Watch that happen enough mornings in a row and you start to understand what's actually being sold. The coffee gets someone in the door once. Being known is what brings them back tomorrow.
If that sounds too soft to build a business on, remember: it already built the most-loved brand in American fast food. Ask someone why they're loyal to Chick-fil-A and most of them won't even mention the chicken first. They'll talk about how they felt driving away. Truett Cathy wasn't trying to be the biggest. He was trying to be the best, and the size followed. Care compounds. It turns a first-timer into a regular, and a regular into years of visits, and no competitor can discount their way around it.
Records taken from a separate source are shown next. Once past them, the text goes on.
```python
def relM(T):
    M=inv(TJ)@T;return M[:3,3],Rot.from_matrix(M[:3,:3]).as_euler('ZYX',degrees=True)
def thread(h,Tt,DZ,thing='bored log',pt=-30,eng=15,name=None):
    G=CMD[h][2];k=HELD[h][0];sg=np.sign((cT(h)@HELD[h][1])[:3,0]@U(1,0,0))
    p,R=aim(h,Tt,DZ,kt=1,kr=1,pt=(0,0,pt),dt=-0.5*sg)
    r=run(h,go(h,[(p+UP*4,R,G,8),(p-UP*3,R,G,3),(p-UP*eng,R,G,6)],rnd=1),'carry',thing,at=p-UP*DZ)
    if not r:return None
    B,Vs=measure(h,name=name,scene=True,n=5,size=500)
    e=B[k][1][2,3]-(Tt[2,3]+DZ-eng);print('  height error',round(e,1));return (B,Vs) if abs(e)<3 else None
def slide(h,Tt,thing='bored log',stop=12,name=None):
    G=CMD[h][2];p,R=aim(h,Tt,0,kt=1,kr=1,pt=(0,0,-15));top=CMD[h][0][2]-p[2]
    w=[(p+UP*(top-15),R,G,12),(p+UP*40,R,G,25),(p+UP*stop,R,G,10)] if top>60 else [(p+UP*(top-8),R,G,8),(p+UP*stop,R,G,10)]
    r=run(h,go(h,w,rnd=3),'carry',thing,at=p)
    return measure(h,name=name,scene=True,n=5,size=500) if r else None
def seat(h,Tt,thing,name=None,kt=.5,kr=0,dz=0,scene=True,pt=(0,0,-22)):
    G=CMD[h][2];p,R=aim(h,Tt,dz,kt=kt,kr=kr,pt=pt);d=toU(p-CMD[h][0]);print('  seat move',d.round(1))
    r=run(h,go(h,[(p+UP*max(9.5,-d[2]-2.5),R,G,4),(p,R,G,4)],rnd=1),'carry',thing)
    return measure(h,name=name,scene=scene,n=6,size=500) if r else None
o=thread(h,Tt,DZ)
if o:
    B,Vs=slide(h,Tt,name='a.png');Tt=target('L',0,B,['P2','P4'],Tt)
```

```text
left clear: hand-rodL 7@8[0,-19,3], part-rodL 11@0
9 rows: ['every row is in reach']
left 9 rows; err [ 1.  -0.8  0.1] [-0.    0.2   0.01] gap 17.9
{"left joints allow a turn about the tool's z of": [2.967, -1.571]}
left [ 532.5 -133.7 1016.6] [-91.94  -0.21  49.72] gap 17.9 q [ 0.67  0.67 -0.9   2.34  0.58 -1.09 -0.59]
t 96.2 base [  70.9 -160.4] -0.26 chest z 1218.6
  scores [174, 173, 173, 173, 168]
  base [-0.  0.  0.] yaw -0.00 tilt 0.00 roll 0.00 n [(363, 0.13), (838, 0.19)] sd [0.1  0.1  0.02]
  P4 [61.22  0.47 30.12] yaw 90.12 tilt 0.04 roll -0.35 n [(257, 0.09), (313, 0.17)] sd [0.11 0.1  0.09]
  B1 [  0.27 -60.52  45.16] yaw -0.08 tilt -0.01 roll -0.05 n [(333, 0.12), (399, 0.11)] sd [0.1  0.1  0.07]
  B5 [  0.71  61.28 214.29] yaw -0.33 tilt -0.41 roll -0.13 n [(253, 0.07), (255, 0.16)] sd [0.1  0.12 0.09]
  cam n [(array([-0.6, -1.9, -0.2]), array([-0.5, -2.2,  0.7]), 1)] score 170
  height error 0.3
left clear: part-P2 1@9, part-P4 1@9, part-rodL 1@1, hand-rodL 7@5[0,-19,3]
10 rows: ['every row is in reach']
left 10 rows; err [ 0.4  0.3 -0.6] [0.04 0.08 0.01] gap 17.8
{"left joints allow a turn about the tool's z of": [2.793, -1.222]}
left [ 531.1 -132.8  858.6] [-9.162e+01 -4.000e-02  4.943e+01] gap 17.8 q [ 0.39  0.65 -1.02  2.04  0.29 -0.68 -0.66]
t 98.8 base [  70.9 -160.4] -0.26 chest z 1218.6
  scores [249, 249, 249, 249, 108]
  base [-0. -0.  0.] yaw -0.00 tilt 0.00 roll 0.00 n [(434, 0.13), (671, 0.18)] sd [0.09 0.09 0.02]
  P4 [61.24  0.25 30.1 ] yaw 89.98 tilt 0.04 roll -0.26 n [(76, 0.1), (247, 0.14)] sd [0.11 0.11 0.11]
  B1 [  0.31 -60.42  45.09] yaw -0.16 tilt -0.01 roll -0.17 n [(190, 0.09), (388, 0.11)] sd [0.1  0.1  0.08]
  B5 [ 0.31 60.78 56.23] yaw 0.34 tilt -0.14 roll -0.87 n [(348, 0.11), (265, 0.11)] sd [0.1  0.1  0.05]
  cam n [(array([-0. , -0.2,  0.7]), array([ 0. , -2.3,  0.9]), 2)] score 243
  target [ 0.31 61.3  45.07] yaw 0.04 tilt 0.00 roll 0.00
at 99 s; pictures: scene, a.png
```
The Bradleys landed on the same idea and built the whole company around it. "Good Energy" isn't a tagline someone slapped on after the business took off — it's the founding idea. And it shows up in the one thing no brand can fake: how the crew treats the line of cars on a slammed afternoon. You can't script that. It's either real or it isn't.
Why now, and why this one
Coffee isn't slowing down. Neither is drive-thru. But a tailwind lifts the whole category — every competitor gets that boost. Loyalty only lifts one brand at a time, and it's built by people: a crew that means it at the window, a model simple enough to run well every single day. The trend is why this category is worth entering. The care is why Lola Beans is the one to enter it with.
Nobody gets a do-over on 7 Brew. That story's finished, the map's filled in, and the early movers are holding the best of it.
This one's still on its early chapters. With multiple territories that are still open. And the operators who notice now are the ones who get to write themselves into this story instead of just telling it at the conference dinner.
You already know what noticing feels like. This time, the window's still open.